Il faudra attendre les données recueillies par les Astroskin – les maillots intelligents que portaient les membres lors de l’expédition – avant de pouvoir amorcer les véritables analyses, précise-t-elle. «Les données sont en cours de récupération. Je devrais être en mesure de livrer un aperçu des analyses préliminaires d’ici trois mois, et les résultats finaux d’ici un an.» Les échantillons de salive et de cheveux, qui permettent de déceler l’état du système immunitaire et les carences minérales, s’avéreront également précieux.
Mission accomplie
Au début de leur aventure, les membres de XPA ont eu l’occasion de discuter avec des explorateurs chevronnés à Ushaïa, en Argentine. «C’est le point de départ de nombreuses expéditions en Antarctique ou au Cap Horn, raconte Andrée-Anne Parent. Les vieux pros y discutent avec les équipes qui s’apprêtent à monter sur leur bateau. Ce sont eux qui ont conseillé l’équipe sur les tracés à emprunter, comme le fameux Catwalk, qui n’était pas bien localisé par Google Earth!»
À leur arrivée sur le continent, les aventuriers ont cru pouvoir se la couler douce. «Il faisait soleil et il n’y avait pas de nuages dans le ciel, se rappelle la chercheuse. On a tous pensé: ce sera facile! Ensuite, nous nous sommes rappelé les conseils des pros: ne jamais se fier au climat. De fait, ce furent les seuls jours de beau temps jusqu’à la fin de l’expédition.»
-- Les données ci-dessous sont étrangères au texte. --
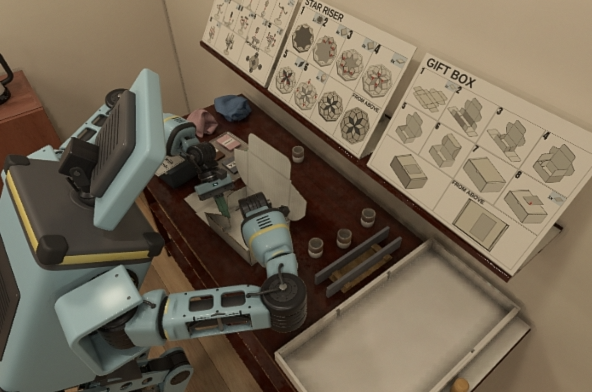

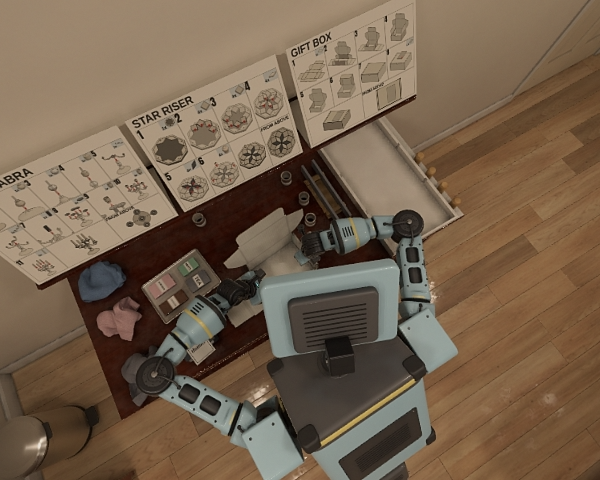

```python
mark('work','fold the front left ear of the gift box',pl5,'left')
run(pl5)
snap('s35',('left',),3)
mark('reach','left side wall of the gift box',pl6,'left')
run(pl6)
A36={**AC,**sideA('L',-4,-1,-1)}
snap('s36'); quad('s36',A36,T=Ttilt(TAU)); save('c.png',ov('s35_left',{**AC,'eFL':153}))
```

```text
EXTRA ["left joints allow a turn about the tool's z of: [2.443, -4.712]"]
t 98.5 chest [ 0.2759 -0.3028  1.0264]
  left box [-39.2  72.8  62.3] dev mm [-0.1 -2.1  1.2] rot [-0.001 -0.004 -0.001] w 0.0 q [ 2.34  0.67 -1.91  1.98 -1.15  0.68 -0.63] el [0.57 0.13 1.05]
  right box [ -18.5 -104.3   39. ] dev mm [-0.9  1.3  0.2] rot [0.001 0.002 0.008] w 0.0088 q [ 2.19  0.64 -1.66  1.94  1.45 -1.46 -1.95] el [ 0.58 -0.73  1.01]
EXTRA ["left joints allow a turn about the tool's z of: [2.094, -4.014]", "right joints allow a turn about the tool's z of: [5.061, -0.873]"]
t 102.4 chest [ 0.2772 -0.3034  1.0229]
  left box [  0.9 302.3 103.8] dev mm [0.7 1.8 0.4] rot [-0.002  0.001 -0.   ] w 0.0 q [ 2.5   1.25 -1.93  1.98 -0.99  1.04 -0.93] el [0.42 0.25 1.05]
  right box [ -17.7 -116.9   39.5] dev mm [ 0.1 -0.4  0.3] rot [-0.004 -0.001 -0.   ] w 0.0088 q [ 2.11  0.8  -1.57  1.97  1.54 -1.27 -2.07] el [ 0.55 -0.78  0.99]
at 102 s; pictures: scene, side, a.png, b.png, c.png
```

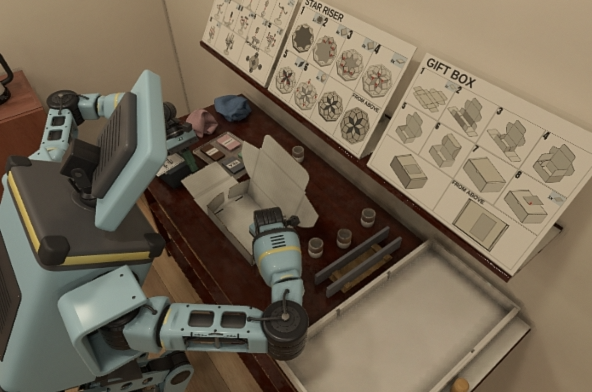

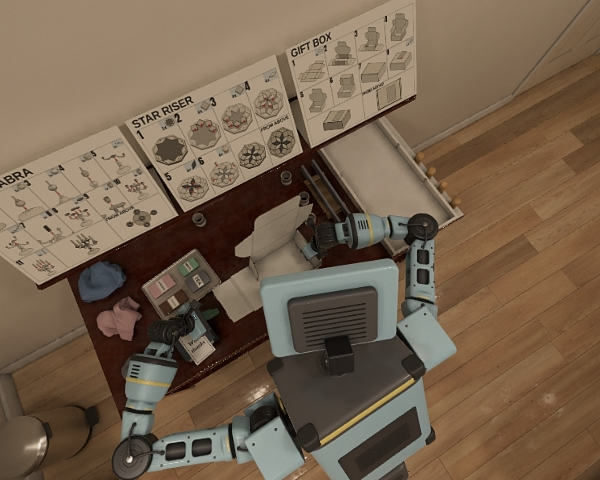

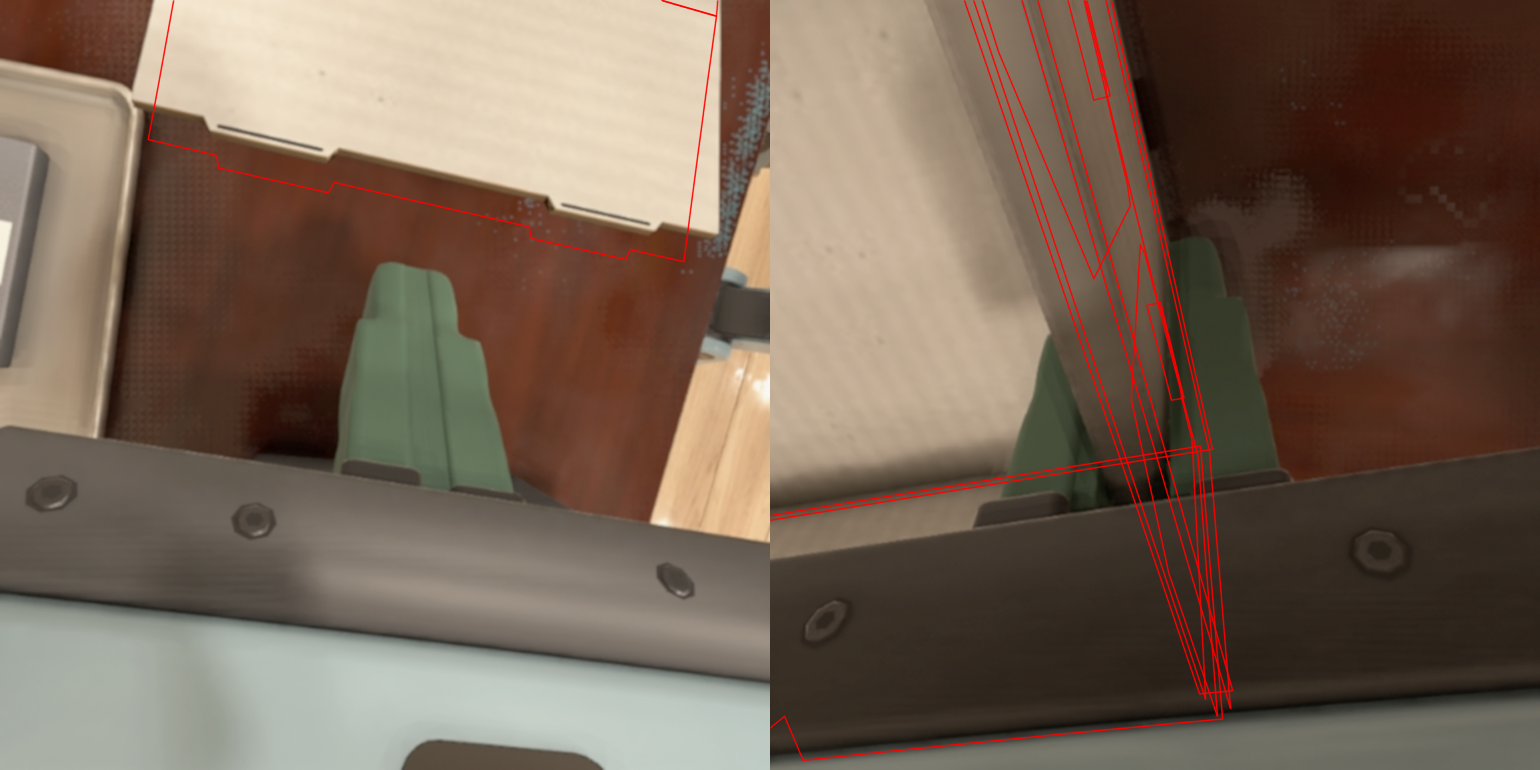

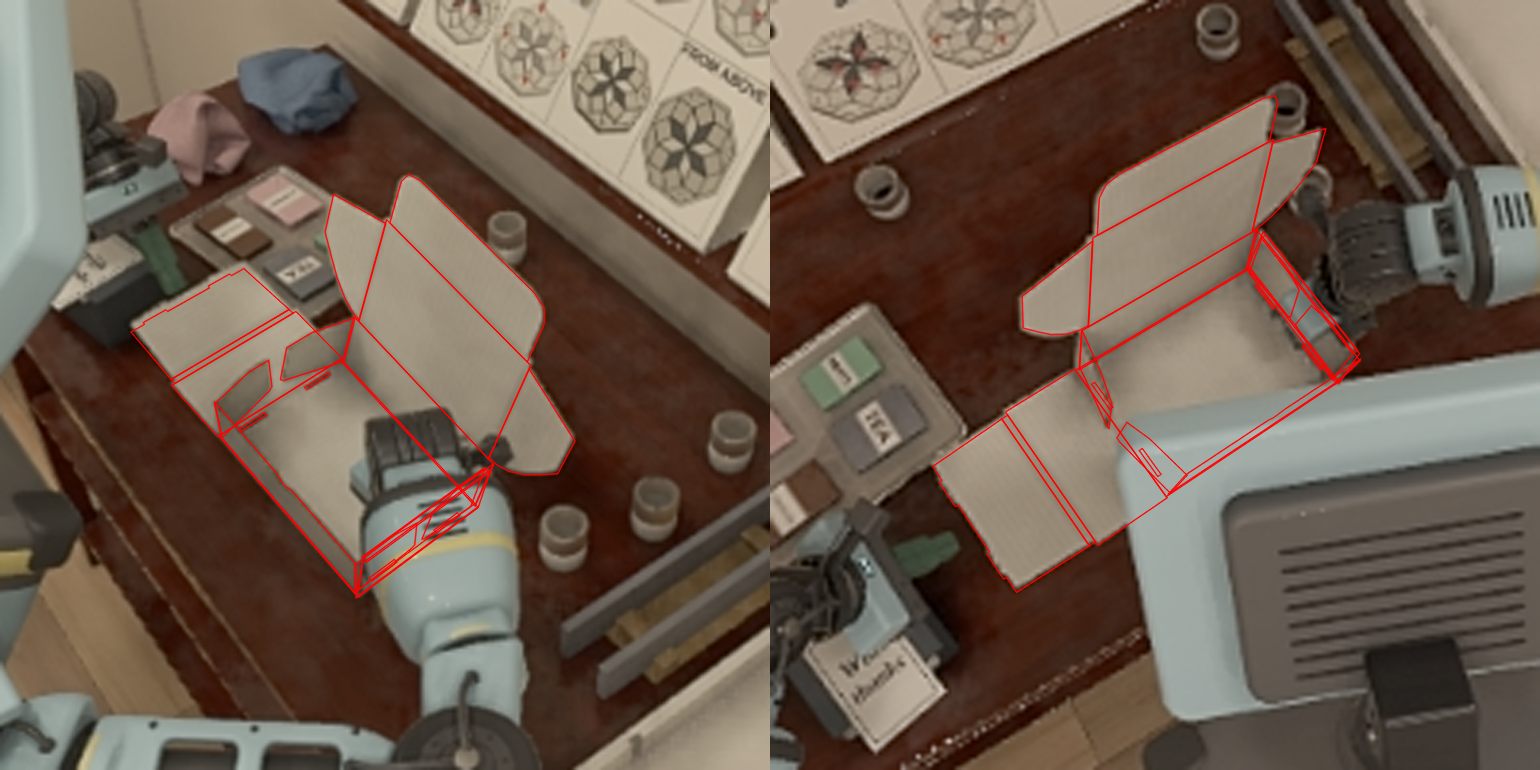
Andrée-Anne Parent est demeurée sur le bateau pendant que ses collègues bravaient les éléments. Sur le continent, les membres de XPA ont affronté des températures oscillant entre -20 et -40 degrés Celsius. Vents violents et blizzards leur ont rendu la tâche encore plus ardue. «À deux reprises, ils ont dû sortir de la tente et pelleter car elle était presqu’ensevelie», raconte Andrée-Anne Parent.
L’équipe est satisfaite de l’expédition, poursuit-elle. Ses membres ont bravé les éléments et atteint le Forbidden Plateau en autonomie complète et ils ont même vu l’autre versant de la péninsule Arctowski, un fait d’arme accompli par moins de 50 personnes sur la planète. «On pense que parce que nous ne sommes plus dans les années 1930, aucun recoin n’est inaccessible, mais le Forbidden Plateau est l’un des endroits les plus difficiles à atteindre, même en 2014, à cause de blizzards monstrueux qui y sévissent.»
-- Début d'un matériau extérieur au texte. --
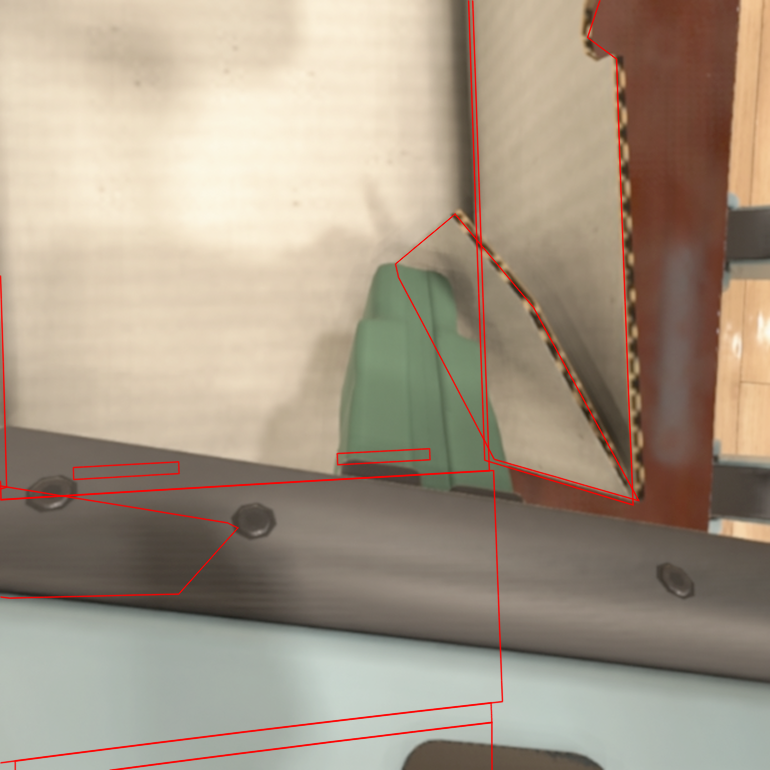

Les aventuriers ont tellement aimé l’expérience qu’ils ne ferment pas la porte à une deuxième visite en Antarctique. «Je leur ai dit que j’étais intéressée à renouveler l’expérience!» lance avec enthousiasme la doctorante.
Un filon scientifique à exploiter?
Lors de son périple, Andrée-Anne Parent a croisé beaucoup d’explorateurs, mais très peu de scientifiques. «Il y a pourtant beaucoup à découvrir et à explorer sur le corps humain dans ce genre d’expédition», dit-elle.
Elle se félicite d’avoir mis au point de petites expérimentations courtes et simples afin de recueillir des données tout au long de l’aventure. «Je n’aurais pas pu en demander plus aux membre de l’équipe sans risquer qu’ils ne laissent tomber l’aspect scientifique», dit-elle avec lucidité.
Si elle a l’occasion de participer de nouveau à ce type d’aventure, la chercheuse aimerait être sur le terrain pour s’occuper des tests et des prélèvements en direct. «Les membres de l’équipe ont pris conscience de ma motivation scientifique lorsque je les ai réveillés six heures du matin à Ushaïa après une fête qui s’était terminée à trois heures pour prendre des échantillons de salive!» se rappelle-t-elle en riant.